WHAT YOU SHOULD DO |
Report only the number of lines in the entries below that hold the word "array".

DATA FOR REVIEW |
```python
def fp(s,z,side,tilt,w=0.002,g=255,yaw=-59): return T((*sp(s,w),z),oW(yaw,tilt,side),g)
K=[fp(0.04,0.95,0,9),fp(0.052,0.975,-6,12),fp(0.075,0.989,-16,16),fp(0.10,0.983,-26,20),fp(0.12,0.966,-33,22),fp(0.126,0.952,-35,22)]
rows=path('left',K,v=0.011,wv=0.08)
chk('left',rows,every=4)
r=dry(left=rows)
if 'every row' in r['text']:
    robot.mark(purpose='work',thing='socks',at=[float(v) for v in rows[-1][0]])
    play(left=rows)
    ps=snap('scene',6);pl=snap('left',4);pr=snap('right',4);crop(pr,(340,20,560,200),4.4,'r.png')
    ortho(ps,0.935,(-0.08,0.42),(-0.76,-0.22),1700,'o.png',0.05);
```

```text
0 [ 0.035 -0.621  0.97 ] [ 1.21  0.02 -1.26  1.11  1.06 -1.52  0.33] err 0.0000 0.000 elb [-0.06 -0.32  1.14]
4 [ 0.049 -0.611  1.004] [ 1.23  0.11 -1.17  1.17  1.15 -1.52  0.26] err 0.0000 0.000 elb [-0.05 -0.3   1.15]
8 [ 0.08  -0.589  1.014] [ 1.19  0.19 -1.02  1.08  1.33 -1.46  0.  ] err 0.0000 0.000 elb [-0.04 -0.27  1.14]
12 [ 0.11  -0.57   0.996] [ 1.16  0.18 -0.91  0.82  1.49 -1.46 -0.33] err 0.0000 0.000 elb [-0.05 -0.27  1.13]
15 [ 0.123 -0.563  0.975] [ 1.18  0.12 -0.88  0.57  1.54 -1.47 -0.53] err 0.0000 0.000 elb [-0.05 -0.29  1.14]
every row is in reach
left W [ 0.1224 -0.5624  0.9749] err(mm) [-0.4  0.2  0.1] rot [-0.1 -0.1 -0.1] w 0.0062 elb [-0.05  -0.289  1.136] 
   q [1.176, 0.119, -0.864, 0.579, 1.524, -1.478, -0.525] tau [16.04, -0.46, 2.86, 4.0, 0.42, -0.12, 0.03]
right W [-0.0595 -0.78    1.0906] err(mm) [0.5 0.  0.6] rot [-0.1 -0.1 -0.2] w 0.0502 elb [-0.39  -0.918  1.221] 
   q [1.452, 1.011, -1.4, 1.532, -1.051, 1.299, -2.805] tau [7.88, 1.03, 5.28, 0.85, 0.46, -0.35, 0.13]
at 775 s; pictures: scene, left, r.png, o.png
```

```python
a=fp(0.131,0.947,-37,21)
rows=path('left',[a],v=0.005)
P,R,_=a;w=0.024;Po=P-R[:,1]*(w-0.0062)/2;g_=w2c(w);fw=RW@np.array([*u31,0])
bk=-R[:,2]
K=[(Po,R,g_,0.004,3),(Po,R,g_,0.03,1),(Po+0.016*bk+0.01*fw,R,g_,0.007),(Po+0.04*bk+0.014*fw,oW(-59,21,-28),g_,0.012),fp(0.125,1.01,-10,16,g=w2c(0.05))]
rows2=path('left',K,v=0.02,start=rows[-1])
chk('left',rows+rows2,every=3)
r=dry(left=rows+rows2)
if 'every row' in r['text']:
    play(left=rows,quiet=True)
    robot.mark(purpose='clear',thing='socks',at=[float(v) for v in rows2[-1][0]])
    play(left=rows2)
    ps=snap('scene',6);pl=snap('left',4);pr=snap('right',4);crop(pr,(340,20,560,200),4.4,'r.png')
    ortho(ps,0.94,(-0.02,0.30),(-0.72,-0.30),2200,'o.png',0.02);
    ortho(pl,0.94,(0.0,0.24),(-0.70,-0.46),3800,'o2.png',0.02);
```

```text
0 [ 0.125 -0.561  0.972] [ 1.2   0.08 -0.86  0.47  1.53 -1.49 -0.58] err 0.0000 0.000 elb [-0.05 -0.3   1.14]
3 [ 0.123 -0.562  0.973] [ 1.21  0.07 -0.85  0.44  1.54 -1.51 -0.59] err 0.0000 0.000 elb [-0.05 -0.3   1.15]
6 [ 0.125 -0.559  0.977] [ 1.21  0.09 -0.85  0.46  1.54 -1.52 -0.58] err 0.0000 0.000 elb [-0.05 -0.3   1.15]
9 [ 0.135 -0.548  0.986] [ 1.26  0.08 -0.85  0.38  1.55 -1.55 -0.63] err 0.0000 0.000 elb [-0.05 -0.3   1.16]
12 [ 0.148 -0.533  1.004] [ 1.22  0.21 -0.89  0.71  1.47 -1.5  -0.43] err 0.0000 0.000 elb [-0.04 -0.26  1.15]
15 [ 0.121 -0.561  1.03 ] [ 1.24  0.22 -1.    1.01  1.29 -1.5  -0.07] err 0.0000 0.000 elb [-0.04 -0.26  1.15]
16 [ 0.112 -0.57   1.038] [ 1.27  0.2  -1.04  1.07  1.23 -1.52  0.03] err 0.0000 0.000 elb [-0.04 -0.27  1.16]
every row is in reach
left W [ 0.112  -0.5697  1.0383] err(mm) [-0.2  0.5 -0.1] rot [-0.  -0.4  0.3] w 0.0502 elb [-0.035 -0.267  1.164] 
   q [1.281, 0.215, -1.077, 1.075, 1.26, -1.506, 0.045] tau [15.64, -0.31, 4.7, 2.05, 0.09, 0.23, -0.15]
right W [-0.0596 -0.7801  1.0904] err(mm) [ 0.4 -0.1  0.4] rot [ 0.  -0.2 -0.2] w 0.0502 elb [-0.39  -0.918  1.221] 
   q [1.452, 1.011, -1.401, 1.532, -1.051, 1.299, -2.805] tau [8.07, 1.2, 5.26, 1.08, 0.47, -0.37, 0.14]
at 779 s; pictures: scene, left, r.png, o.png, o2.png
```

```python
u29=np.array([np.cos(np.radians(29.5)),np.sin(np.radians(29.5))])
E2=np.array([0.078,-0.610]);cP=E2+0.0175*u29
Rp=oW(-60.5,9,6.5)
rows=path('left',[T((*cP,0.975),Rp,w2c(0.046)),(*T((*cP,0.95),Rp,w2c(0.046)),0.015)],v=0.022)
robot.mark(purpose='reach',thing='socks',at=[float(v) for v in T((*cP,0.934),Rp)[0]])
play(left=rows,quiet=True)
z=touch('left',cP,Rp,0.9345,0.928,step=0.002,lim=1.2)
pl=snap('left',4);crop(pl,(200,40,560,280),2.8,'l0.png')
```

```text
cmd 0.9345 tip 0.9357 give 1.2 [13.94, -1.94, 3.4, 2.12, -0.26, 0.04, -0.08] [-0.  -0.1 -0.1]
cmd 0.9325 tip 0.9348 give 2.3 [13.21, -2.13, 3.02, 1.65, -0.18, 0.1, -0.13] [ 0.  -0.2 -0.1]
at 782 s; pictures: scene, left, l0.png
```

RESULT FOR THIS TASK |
3